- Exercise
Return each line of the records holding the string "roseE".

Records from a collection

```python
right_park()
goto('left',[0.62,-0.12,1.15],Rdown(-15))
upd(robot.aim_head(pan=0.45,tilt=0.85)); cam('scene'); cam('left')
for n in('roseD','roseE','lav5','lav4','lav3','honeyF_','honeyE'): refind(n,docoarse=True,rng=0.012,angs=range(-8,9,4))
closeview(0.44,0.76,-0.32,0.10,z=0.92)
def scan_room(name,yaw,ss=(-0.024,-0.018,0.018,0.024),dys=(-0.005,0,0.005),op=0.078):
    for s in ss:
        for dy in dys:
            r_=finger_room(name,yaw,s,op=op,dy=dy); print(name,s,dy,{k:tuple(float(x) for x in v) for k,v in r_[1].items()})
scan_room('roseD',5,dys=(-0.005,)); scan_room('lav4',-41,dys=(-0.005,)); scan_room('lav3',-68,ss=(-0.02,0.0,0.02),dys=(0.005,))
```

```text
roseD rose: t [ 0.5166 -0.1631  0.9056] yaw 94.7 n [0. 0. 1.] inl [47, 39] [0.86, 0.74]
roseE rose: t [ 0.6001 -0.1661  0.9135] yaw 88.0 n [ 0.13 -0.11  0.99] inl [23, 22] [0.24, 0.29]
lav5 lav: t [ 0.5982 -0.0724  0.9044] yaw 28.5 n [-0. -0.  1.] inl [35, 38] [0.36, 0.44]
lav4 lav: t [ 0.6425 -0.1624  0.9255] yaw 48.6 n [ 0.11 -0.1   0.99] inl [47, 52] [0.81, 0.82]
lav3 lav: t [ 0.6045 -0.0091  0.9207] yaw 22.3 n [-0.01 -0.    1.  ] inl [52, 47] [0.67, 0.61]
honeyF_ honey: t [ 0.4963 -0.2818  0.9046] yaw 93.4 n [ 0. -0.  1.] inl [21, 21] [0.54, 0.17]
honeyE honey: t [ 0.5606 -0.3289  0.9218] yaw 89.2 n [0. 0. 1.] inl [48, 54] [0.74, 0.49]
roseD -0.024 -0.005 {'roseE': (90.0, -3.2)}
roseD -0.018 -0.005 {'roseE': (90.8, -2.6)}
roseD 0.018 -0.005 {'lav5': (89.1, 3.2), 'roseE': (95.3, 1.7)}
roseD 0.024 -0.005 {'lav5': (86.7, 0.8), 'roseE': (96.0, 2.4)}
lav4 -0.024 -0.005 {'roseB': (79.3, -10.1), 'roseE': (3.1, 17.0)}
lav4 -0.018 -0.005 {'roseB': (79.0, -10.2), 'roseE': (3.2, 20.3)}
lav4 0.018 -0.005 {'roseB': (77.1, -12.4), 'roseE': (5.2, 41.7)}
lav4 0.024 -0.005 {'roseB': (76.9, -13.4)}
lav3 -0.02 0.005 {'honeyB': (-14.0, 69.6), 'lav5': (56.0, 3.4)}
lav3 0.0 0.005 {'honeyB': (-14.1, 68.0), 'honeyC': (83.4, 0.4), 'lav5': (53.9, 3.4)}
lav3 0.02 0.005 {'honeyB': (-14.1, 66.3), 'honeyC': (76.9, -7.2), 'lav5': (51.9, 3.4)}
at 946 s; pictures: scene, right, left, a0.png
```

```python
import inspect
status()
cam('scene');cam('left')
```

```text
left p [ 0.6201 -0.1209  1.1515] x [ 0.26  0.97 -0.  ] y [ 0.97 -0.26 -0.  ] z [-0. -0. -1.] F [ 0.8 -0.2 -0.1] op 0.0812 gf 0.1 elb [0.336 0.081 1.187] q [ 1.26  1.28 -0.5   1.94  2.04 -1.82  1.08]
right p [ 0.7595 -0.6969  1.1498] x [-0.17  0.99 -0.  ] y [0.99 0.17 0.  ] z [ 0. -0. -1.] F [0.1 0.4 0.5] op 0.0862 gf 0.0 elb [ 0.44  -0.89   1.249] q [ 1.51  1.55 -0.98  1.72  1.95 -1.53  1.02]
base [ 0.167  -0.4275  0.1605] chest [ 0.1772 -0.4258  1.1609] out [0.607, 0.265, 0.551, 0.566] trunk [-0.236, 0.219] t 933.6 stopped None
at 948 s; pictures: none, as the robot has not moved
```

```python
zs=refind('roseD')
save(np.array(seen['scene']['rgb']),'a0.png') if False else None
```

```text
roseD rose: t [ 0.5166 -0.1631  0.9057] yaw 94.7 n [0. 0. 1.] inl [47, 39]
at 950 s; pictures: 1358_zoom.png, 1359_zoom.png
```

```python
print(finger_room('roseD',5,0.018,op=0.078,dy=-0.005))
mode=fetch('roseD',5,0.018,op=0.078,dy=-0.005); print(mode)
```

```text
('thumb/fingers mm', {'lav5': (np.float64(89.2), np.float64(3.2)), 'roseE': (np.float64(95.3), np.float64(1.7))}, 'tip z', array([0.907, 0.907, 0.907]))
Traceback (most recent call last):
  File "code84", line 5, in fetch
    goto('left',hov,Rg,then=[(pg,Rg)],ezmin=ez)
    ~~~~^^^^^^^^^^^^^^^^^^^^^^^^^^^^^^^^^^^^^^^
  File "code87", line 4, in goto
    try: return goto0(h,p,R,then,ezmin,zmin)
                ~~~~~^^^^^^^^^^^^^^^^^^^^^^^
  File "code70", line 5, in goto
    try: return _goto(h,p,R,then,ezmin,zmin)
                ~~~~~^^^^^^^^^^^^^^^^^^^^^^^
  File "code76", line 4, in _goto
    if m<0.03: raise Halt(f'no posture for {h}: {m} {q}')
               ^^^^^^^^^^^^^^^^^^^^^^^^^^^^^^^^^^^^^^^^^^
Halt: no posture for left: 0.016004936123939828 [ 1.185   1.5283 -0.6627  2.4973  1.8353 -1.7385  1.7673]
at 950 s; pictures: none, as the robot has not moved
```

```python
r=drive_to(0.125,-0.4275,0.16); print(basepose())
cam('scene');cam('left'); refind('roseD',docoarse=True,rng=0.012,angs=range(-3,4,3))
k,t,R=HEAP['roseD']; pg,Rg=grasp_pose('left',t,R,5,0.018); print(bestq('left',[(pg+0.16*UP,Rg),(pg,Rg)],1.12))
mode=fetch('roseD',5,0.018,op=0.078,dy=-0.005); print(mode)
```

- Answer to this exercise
for n in('roseD','roseE','lav5','lav4','lav3','honeyF_','honeyE'): refind(n,docoarse=True,rng=0.012,angs=range(-8,9,4))
roseE rose: t [ 0.6001 -0.1661  0.9135] yaw 88.0 n [ 0.13 -0.11  0.99] inl [23, 22] [0.24, 0.29]
roseD -0.024 -0.005 {'roseE': (90.0, -3.2)}
roseD -0.018 -0.005 {'roseE': (90.8, -2.6)}
roseD 0.018 -0.005 {'lav5': (89.1, 3.2), 'roseE': (95.3, 1.7)}
roseD 0.024 -0.005 {'lav5': (86.7, 0.8), 'roseE': (96.0, 2.4)}
lav4 -0.024 -0.005 {'roseB': (79.3, -10.1), 'roseE': (3.1, 17.0)}
lav4 -0.018 -0.005 {'roseB': (79.0, -10.2), 'roseE': (3.2, 20.3)}
lav4 0.018 -0.005 {'roseB': (77.1, -12.4), 'roseE': (5.2, 41.7)}
('thumb/fingers mm', {'lav5': (np.float64(89.2), np.float64(3.2)), 'roseE': (np.float64(95.3), np.float64(1.7))}, 'tip z', array([0.907, 0.907, 0.907]))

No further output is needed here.